Das Theaterstück „Geächtet“ für fünf Schauspieler handelt im vornehmen New York, dort also, wo der melting pot von den Einwohnern angeblich als Bereicherung und als Selbstverständlichkeit erlebt wird. Der Autor Ayad Akhtar wurde 1970 als Sohn pakistanischer Einwanderer in New York geboren und schwor dem Glauben seiner Väter ab – so wie seine Hauptfigur Amir, der als Rechtsanwalt in einer angesehenen Kanzlei der Stadt arbeitet. Die nicht ganz so lustige Boulevardkomödie, die Anfang des Jahres bereits in Berlin im privaten Theater am Kurfürstendamm aufgeführt wurde, thematisiert außerdem den aktuellen Konflikt zwischen der zweiten und der dritten Einwanderergeneration. Amirs Neffe Abe radikalisiert sich nämlich während der 75 Bühnenminuten und wird orthodoxer Moslem.
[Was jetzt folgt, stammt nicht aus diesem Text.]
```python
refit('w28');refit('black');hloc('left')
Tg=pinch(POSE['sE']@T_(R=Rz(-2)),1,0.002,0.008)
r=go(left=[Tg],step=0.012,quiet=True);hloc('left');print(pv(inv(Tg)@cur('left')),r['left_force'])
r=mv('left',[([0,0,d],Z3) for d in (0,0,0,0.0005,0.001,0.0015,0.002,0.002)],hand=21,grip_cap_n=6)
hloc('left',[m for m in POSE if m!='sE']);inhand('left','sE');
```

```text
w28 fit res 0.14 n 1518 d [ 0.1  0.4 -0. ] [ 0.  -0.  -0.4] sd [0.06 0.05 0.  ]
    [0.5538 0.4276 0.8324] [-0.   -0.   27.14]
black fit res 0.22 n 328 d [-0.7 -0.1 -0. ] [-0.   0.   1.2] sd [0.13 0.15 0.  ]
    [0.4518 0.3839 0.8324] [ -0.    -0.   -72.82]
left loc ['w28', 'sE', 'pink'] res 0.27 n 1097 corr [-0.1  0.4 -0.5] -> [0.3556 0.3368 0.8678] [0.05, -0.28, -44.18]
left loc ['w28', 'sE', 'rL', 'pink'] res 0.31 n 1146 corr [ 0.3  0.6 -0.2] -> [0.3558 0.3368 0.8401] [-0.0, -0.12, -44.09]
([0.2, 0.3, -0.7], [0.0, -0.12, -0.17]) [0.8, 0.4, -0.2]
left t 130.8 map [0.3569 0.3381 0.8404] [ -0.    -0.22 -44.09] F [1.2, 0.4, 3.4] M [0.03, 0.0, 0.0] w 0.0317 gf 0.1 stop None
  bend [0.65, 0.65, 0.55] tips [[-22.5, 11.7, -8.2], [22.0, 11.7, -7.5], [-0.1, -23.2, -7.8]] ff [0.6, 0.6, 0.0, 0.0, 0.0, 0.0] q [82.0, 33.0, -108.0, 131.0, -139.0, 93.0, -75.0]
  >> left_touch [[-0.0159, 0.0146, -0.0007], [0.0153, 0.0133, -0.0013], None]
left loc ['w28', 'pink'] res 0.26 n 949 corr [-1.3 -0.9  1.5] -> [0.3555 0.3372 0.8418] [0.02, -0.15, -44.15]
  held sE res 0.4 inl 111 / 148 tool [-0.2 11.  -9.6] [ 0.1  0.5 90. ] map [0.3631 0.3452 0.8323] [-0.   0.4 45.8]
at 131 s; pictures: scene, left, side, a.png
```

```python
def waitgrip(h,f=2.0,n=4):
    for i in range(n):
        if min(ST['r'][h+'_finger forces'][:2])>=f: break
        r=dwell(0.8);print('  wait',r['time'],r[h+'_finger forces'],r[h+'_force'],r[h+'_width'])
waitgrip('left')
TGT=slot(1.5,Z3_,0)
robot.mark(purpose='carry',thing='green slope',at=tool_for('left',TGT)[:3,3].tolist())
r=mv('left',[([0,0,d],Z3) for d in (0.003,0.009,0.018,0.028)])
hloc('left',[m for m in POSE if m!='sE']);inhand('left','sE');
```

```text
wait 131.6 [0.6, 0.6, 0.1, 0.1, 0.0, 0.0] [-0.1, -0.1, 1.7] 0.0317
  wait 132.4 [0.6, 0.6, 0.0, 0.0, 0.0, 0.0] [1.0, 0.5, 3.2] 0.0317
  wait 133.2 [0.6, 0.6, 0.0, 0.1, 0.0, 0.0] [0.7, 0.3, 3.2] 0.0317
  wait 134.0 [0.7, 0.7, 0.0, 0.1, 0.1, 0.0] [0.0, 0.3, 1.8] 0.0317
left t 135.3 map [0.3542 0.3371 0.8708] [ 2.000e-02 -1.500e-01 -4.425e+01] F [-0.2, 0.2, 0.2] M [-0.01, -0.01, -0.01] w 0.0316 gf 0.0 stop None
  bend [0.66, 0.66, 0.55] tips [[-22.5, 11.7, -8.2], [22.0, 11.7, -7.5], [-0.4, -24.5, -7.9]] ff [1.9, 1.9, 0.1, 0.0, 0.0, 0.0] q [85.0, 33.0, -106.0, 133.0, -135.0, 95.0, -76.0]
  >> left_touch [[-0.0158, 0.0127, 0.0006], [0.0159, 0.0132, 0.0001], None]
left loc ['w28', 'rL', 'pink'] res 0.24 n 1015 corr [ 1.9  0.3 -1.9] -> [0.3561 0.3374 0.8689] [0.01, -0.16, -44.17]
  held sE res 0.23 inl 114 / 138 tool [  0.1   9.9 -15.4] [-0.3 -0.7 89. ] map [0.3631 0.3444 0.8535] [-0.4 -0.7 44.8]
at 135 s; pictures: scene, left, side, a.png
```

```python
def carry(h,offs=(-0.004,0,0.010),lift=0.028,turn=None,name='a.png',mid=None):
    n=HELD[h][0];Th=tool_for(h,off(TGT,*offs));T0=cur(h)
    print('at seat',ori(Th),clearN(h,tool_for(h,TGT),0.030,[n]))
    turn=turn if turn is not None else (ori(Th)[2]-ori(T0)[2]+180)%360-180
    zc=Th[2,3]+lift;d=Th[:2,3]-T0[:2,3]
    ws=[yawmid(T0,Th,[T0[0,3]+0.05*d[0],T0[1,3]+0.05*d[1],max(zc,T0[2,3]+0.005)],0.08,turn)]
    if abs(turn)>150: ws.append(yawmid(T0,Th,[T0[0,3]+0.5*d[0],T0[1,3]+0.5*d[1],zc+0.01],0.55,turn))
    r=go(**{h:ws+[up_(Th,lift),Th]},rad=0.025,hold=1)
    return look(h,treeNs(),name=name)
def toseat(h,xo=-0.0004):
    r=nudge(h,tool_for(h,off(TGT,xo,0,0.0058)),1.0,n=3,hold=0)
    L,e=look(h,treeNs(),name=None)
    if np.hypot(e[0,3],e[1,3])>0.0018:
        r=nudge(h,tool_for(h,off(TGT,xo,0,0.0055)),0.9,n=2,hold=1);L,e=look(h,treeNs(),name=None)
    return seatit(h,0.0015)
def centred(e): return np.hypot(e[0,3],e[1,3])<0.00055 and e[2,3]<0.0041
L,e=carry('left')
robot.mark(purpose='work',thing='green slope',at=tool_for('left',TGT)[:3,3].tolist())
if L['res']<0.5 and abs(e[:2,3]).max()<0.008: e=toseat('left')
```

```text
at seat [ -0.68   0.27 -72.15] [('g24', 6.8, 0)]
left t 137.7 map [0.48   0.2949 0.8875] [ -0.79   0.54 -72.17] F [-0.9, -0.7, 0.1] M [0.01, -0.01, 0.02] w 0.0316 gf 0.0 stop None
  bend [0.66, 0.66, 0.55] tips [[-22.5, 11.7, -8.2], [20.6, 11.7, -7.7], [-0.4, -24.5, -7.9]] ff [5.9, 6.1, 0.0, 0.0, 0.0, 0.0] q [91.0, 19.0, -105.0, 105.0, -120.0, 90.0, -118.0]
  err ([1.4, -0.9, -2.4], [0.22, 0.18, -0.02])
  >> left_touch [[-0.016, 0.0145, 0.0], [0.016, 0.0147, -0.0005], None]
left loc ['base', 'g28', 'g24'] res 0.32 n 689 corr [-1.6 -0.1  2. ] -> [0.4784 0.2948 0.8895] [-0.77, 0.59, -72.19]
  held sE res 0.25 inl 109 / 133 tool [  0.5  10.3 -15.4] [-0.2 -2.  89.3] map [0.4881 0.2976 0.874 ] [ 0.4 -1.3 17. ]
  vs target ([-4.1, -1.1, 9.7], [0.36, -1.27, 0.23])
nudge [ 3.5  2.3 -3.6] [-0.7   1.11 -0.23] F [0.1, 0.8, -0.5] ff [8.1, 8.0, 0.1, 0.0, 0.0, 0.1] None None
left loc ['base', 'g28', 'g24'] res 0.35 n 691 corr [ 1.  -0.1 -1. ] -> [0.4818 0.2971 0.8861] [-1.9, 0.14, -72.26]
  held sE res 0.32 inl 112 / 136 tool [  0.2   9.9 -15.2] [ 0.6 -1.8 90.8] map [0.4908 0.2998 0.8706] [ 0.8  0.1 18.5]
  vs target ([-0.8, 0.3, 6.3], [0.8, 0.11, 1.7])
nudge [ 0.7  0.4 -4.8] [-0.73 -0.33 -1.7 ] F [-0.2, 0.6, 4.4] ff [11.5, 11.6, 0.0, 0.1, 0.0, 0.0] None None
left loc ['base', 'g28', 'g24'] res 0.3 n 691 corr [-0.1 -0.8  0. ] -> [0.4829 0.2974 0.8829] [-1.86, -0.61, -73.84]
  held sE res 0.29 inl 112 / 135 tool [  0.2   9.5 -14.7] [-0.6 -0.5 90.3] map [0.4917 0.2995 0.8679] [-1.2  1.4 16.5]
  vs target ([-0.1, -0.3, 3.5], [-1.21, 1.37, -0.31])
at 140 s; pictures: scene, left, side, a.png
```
Nächste Aufführungen und Tickets

Die nächsten Aufführungen:

– 3. Oktober, 18 Uhr

– 12. Oktober, 19.30 Uhr

– 16. Oktober, 17 Uhr

Neues Theater, Schiffbauergasse, Potsdam. Karten unter 0331/9811900.

Puristische Dialoge und Fernsehspiel-Dramaturgie

Beate Faßnacht steckt in Potsdam geschickt einen stimmungsvollen Raum ab. Drei weiße Wände mit Türaussparungen suggerieren eine schicke, teure Eigentumswohnung. Um die Dinnerparty zweier Ehepaare zu illuminieren, reichen einige weiße Kerzen. Gastregisseur Elias Perrig mag es ebenfalls reduziert. Wenn das Handy oder die Türglocke klingelt, wird kein Geräusch aus dem Off eingespielt. Da die Frauen barfuß und die Männer auf schwarzen Socken spielen, unterminieren nicht einmal Schritte das Gesprochene. Puristische Dialoge und Fernsehspiel-Dramaturgie sollen den Zuschauer in den Bann schlagen. Da die akustischen Verhältnisse im großen Saal immer noch problematisch sind und auch, weil sehr schnell gesprochen wird, muss der Zuschauer vor allem seine Ohren ausfahren. Wenn etwas fehlt in dieser Aufführung, dann sind es Pausen, ein Innehalten, Ruhepunkte.

Mit einem Schauspieler aus dem Ensemble wird in Zukunft zu rechnen sein

Einige beherzte musikalische Vignetten setzt allerdings Moritz von Treuenfels, der manchmal neben dem weißen Appartement im schwarz ausgeschlagenen Bühnenraum (später unter Sternenhimmel) auf einem schwarzen Flügel dynamische oder elegische Akkorde hämmert. So anerkennenswert diese Zutat ist, so wenig maßgeschneidert bleibt sie. Warum lässt von Treuenfels nicht einmal eine morgenländische Harmonie anklingen? Als Neffe Abe zeigt der Ensemble-Neuling aber, dass mit ihm zu rechnen ist.

Philipp Mauritz als jüdischstämmiger Galerist braucht an diesem Abend länger, um nicht wie aufgezogen und abwesend zu wirken. Als eklatante Fehlbesetzung erweist sich aber Larissa Aimée Breidbach, die als Frau Jory und afroamerikanische Anwältin spricht und gestikuliert, als würde sie amerikanisches Stegreif-Theater fürs Fernsehen synchronisieren. Fehlten nur noch eingespielte Lacher.

Zwei grandiose Hauptdarsteller stechen aus dieser Aufführung hervor. Melanie Straub spielt einmal nicht nur ihre elfenhafte Seite aus, sie verleiht der Künstlerin und Ehefrau Emily auch trotzige und handfeste Konturen. Und Jon-Kaare Koppe als Immigrantensohn Amir untermauert seine Sätze in der Bühnenkonversation mit so viel Elan, dass er am Ende trotz seiner Entgleisungen Sympathieträger bleibt.